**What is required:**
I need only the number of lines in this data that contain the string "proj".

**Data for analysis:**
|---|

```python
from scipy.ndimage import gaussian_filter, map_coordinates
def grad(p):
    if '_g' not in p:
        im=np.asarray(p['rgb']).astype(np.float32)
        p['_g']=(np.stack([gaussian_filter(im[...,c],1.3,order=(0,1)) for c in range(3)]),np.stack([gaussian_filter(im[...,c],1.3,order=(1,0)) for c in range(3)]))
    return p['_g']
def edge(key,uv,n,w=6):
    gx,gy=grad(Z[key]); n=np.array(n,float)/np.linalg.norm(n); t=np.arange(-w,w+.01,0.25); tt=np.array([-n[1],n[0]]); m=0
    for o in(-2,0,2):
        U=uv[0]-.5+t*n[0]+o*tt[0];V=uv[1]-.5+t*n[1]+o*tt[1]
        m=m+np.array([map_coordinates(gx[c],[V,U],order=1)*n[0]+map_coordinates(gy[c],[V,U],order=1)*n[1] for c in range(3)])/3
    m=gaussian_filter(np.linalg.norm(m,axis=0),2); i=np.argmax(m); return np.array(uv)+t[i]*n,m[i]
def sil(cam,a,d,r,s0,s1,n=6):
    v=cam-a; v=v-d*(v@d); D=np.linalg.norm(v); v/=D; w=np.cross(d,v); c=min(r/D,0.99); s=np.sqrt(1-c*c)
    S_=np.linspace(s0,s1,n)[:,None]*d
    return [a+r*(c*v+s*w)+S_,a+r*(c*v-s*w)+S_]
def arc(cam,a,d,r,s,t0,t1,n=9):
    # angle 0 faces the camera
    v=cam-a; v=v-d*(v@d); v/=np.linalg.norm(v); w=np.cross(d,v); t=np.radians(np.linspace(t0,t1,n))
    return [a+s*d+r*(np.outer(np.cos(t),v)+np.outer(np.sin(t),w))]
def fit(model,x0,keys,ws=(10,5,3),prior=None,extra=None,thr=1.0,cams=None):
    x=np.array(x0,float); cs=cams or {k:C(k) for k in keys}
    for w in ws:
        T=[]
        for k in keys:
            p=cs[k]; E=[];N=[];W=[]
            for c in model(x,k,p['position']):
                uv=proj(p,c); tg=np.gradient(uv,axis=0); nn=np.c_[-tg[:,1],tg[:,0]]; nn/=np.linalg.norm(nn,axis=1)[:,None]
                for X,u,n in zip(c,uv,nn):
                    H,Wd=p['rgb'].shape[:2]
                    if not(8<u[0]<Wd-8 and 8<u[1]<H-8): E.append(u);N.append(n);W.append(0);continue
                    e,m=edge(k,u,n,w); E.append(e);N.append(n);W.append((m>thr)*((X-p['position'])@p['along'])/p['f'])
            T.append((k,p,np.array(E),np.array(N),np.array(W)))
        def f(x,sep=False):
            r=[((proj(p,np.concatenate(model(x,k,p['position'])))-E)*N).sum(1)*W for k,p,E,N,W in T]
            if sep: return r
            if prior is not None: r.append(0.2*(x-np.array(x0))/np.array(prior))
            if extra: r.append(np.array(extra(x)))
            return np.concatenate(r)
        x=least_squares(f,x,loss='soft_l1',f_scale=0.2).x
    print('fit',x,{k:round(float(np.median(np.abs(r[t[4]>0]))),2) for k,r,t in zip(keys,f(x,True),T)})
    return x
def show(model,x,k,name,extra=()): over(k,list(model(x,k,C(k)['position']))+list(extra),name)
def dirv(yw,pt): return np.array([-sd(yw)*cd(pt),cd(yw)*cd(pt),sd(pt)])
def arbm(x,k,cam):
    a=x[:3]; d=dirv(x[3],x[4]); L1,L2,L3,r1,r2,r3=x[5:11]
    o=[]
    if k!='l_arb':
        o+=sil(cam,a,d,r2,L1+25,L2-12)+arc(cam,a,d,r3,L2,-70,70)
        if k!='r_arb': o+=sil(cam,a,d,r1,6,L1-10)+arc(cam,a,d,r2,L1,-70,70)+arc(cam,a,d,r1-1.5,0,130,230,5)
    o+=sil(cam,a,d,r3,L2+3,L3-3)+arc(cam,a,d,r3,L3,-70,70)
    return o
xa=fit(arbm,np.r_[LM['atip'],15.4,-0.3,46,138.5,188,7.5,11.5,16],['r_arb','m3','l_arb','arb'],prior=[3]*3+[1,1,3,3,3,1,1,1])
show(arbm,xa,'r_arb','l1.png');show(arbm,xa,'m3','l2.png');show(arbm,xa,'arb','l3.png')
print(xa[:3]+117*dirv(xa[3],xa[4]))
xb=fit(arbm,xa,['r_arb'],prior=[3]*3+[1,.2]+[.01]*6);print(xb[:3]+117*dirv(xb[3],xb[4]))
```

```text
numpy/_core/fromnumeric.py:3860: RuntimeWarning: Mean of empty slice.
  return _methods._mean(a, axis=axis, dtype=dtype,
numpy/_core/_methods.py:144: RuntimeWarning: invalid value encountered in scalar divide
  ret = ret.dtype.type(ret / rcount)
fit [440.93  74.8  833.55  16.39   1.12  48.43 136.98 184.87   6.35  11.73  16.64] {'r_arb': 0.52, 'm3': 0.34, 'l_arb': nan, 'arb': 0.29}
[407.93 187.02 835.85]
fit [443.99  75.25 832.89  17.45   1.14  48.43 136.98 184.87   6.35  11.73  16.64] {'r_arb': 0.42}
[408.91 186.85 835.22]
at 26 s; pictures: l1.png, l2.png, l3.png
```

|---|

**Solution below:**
2